He is also the author of some of the most informative, intelligent and entertaining fishing how-to books ever published, including “The Lore of Trout Fishing,” “Tying and Fishing the Riffling Hitch” and “Fishing Dry Flies for Trout on Rivers and Streams.”

Lee is in distinguished company as a CFFCM Hall of Fame inductee. Also being inducted this year are John Randolph, longtime publisher of Fly Fisherman magazine; Louis Rhead, the artist and author in the late 1800s and early 1900s of many books and articles, including “American Trout Stream Insects,” and Jack Gartside, the intellectual Boston cab driver and cheerfully unorthodox fly designer who died last year.

Lee’s career began in 1965 as a general assignment reporter at the Schenectady, N.Y. Gazette. He then spent several years at the Albany Times Union, moved on to stints with Curt Gowdy’s “The American Sportsman” TV show and the now-defunct American League of Anglers, and began his long association with Fly Fisherman as northeast field editor. In the mid-1970s, he moved to Roscoe and has made his living ever since as a writer for all the big fly-fishing magazines as well as National Geographic and Sports Illustrated.

Such is Lee’s inquisitive approach to fishing that he once figured out that trout weren’t rising to spent, egg-laying mayfly spinners because they were actually eating the insects’ eggs. He tied up some tiny egg flies and caught trout with a technique that no one had ever thought of before.

There is sacrifice in the life of a fishing writer like Lee, and it’s not for everyone. “After moving to Roscoe, I never played another round of golf,” he said. “I decided to be as good a fisherman as I can be. But I’ve also said that governments don’t rise or fall based on whether you can catch a fish. There’s no reason to presume that you have to take it as seriously as I have. It can simply be a wonderful lifetime hobby.”

Lee still thinks like a reporter. He’s turned down offers to endorse products in order to preserve his objectivity – “How can you be a journalist and endorse?” he said – and is proudest of being called “a man who never raises his hand unless he has something to say” by Christopher Lehman-Haupt of The New York Times and “a man who always tells the truth” by legendary salmon guide Richard Adams.

Lee won’t have to travel far for the induction ceremony. The Catskill Center is in Livingston Manor, just up the road from Roscoe, and begins at 3 p.m. Visit for more information.

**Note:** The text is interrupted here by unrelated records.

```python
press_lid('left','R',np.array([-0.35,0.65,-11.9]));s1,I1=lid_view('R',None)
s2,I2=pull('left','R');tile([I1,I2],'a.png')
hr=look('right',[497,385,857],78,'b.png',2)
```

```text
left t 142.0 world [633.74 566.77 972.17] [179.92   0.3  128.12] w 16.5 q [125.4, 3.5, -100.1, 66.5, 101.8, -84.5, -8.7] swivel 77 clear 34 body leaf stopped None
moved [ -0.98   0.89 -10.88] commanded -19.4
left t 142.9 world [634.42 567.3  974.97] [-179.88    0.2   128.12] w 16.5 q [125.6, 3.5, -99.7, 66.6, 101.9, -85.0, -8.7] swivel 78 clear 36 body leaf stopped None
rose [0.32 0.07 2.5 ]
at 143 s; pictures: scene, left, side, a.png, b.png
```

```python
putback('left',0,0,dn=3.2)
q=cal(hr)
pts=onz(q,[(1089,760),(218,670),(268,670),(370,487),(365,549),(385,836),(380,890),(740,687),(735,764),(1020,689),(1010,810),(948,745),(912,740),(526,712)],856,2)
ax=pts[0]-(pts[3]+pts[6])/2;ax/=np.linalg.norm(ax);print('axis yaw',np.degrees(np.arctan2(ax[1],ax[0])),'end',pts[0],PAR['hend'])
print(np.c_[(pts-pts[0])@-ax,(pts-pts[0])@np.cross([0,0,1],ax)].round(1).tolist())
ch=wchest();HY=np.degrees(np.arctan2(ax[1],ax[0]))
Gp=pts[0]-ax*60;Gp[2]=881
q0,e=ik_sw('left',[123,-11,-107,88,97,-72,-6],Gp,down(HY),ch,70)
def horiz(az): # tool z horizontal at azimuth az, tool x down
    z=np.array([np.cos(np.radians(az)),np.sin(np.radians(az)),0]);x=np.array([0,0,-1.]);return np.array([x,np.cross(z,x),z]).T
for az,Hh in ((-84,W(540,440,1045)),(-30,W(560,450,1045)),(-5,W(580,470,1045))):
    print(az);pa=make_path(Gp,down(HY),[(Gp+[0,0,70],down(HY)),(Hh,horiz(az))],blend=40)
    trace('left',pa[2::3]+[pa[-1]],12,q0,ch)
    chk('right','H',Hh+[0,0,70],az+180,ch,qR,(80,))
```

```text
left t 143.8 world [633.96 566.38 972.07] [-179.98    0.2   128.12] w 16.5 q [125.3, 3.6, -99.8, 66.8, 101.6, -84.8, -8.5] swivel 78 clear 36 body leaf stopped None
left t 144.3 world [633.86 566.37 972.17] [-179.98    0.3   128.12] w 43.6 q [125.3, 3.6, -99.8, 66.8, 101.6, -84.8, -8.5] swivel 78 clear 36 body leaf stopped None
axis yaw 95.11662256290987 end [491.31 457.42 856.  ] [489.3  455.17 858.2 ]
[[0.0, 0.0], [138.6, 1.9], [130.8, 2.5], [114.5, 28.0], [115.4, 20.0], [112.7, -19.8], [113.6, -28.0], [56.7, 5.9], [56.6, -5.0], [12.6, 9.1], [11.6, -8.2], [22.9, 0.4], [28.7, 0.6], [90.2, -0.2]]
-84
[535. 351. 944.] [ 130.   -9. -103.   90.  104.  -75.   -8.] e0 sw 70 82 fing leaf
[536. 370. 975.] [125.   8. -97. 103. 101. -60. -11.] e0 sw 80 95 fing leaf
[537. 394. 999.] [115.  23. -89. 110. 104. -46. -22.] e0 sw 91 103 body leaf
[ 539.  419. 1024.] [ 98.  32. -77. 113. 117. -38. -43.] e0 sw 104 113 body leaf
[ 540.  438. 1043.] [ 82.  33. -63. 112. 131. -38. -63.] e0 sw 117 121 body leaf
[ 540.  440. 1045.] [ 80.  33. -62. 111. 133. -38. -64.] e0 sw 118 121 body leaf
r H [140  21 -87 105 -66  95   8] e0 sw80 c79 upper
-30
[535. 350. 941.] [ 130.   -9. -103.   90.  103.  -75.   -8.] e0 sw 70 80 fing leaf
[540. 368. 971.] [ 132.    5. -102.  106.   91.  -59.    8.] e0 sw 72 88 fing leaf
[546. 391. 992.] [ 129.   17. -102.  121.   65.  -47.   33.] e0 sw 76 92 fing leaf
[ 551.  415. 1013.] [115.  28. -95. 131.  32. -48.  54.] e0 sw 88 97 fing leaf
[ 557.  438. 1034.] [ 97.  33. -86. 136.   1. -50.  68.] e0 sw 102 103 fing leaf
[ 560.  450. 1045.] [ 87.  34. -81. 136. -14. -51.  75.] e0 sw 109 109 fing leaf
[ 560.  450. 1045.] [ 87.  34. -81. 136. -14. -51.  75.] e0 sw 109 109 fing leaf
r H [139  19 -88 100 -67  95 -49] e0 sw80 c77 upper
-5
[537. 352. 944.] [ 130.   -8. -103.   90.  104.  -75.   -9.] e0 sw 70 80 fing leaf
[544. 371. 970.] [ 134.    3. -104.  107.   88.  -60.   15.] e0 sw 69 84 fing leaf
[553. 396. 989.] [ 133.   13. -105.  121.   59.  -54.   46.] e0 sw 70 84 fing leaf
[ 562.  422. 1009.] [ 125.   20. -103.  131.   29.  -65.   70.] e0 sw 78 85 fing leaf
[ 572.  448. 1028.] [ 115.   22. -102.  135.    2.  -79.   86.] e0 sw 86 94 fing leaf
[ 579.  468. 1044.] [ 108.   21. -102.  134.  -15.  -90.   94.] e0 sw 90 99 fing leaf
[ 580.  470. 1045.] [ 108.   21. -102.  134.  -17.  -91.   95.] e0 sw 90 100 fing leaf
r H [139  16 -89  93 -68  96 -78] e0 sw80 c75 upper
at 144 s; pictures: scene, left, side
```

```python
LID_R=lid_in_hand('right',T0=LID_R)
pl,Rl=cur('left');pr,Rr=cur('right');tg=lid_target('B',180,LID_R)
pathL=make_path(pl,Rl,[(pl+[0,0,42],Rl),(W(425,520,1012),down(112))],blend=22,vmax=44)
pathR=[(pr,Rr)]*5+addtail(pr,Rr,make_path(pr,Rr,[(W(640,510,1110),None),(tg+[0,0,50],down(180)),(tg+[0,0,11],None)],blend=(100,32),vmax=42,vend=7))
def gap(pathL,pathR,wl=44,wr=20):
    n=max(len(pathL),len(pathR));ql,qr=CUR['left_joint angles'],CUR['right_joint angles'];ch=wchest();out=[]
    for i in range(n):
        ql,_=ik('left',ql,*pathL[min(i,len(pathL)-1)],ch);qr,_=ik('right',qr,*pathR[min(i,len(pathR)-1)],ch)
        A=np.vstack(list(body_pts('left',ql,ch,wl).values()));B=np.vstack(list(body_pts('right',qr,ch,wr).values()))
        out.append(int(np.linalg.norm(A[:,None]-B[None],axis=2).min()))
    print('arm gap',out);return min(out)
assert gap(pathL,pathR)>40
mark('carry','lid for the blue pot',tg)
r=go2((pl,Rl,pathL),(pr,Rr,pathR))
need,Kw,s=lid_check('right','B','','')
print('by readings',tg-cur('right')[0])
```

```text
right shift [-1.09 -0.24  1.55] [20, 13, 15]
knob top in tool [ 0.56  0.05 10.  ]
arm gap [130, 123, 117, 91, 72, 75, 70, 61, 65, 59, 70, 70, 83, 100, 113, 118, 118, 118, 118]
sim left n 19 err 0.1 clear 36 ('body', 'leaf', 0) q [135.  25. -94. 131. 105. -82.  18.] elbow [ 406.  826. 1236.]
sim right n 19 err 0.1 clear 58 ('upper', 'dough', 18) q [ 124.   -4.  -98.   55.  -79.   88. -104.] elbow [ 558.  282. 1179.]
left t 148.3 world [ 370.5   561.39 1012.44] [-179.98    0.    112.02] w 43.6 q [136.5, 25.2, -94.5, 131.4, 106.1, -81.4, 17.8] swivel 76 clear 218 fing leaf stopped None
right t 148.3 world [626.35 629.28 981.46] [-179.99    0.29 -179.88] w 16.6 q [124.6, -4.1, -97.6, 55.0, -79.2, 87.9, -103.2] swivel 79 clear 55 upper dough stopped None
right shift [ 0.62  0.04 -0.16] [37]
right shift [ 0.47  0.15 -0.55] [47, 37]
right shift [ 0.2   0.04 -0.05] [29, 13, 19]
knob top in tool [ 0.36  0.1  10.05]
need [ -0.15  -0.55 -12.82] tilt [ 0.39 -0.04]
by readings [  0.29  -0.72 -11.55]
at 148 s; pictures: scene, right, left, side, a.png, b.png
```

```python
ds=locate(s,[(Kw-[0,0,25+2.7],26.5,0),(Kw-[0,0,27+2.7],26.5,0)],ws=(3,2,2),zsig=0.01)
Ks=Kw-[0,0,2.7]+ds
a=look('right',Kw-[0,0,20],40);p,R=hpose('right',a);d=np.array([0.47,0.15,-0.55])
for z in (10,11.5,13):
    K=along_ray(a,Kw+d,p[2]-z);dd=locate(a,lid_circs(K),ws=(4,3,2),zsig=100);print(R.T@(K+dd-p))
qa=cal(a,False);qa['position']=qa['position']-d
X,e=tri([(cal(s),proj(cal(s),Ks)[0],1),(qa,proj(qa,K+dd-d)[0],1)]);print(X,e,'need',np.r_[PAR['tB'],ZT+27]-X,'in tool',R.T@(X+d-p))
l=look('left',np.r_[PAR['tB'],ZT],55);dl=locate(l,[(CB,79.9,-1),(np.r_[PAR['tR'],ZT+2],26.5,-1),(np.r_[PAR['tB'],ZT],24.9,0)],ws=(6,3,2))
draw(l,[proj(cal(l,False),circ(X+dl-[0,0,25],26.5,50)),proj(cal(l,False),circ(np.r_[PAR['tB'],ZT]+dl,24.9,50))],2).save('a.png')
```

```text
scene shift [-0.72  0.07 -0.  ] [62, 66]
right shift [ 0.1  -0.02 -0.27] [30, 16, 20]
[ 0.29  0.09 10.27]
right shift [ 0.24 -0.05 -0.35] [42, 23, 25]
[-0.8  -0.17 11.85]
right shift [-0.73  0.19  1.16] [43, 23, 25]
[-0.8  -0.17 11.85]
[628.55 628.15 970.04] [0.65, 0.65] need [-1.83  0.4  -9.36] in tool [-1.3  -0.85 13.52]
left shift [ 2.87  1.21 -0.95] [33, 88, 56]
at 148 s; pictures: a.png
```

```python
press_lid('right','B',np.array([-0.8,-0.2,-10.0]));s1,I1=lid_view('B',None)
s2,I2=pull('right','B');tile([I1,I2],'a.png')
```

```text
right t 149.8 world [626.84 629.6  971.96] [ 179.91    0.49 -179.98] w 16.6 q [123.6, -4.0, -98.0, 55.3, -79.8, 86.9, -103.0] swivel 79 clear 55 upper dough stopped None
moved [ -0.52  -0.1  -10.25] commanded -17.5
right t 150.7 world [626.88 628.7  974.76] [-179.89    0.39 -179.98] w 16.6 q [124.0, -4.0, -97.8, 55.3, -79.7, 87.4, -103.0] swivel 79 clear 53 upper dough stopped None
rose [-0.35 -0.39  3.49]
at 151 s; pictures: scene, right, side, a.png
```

3 responses to “Art Lee: Angler, Author & Now Hall-of-Famer

  1. Pingback: A fisherman out of water |

  2. I have known Art for all the years since his early career in Schenectady. He is incredibly bright and creative. The fact that he chose fishing as a career only confirms my suspicion that he has been eccentric from birth. Fishermen are know to spin yarns which often stretch the truth, but Art can entertain all night long with 100% truthful tales. Now he lives in my old home town, Roscoe, still plugging away at his keyboard with three fingers. That leaves me with an image from the Schenectady journalistic days: Art Lee, bleary eyed and frazzled, sitting at the “old Royal,” phone cradled between shoulder and ear, composing a story with six fingers flying across the keys, as the caller recites the facts of the event. He would have finished copy when the call was over. Try it some time!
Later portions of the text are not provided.